How has the ongoing China-US trade dispute benefited Mexico?
After Vietnam, Mexico is the country that has benefited the most from an ongoing China-US trade dispute.
The dueling escalation of punitive tariffs between the United States and China has enabled Mexico to rectify a negative trade balance and to address the economic effects of the coronavirus pandemic from a strengthened position. According to several recent studies, Mexico is the second country, after Vietnam, to benefit the most from the ongoing China-US trade dispute.
Two years after the levying of the first tariffs on China by the US, Mexican exports gained significant market share in that nation. Mexico made sales totaling an approximate additional $4.66 billion per quarter. This firmly guaranteed Mexico’s position as the second-largest US trading partner and increased its ability to address the impact on global trade caused by the coronavirus pandemic and the measures that have been taken to contain it.
Mexico is among the twelve largest economies in the world and is one of the most open. In 2019, its combined imports and exports amounted to 72% of the country’s GDP. Of the world’s 20 largest economies, only Germany and Thailand have higher percentage rates of this measure than Mexico. This is according to the World Bank data.
Mexico, an exporting country
When we think of Mexico as an exporting country, things like avocados and tequila may come to mind for some. But, although it is indeed the prolific exporter of both products, the largest volume of its sales abroad consists of goods such as vehicles, auto parts, electronics, aerospace parts and components, medical devices, and other manufactured items.

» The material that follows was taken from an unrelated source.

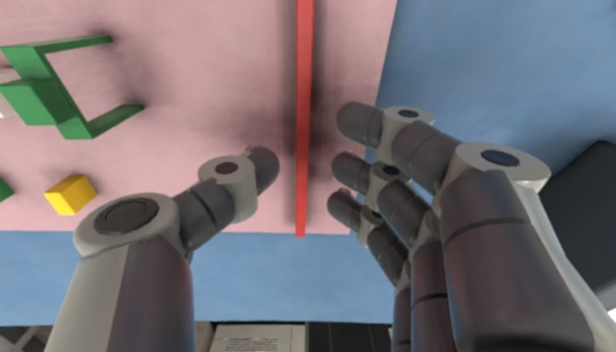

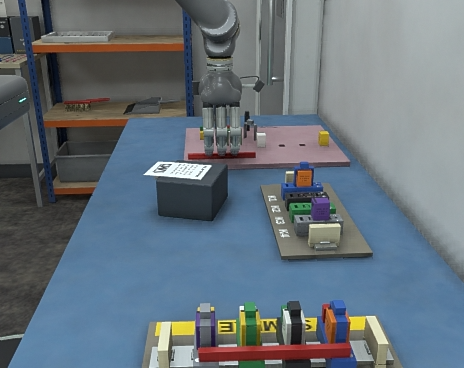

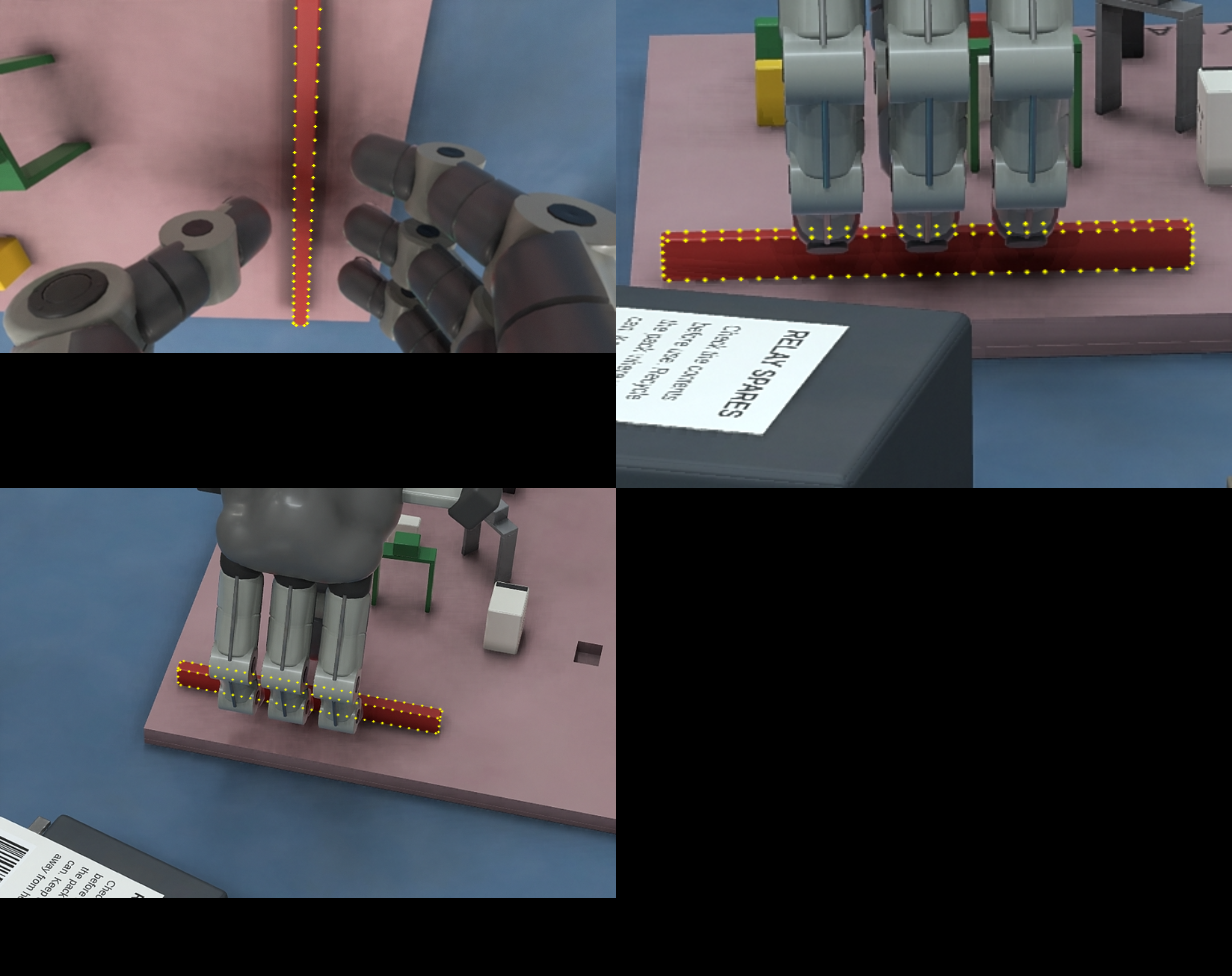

As an illustration prior to the China-US trade dispute, Mexico was the source of 19% of all computers imported into the United States. By the last quarter of 2019, this share had grown by six percentage points to 25%. This increase in the sale of Mexican made computers to the US alone accounted for nearly an additional $2 billion for Mexican exports. This figure equals approximately $650 million per month in overseas sales.
“There will be no winners in the China-US trade dispute”
Chinese Trade Minister Zhong Zhang was the source of the above-cited quote in April 2018. He made the statement as soon as US President Donald Trump announced his policy of tariffs on Chinese goods. This started an escalation of trade barriers between the two countries. At the time, the International Monetary Fund anticipated that the trade dispute would cause a 1.6% drop in China’s GDP, an 0.9% reduction in that of the United States, and an 0.8% loss in the world economy’s combined GDP. Those that opposed the measures in the US maintained that the big losers would ultimately be American consumers.
A predictable effect
A study conducted by the United Nations Organization for Trade and Development (UNCTAD) estimated that, before the implementation of tariffs, only 6% of taxed imports from China would be replaced by purchases within the United States itself. Twelve percent would continue to come from China and the remaining 82% would be replaced by imports from other countries. UNCTAD already anticipated that the country that would benefit the most from import substitution in the US would be Mexico (with 5.9%), followed by Vietnam (5%) Australia (4.6%).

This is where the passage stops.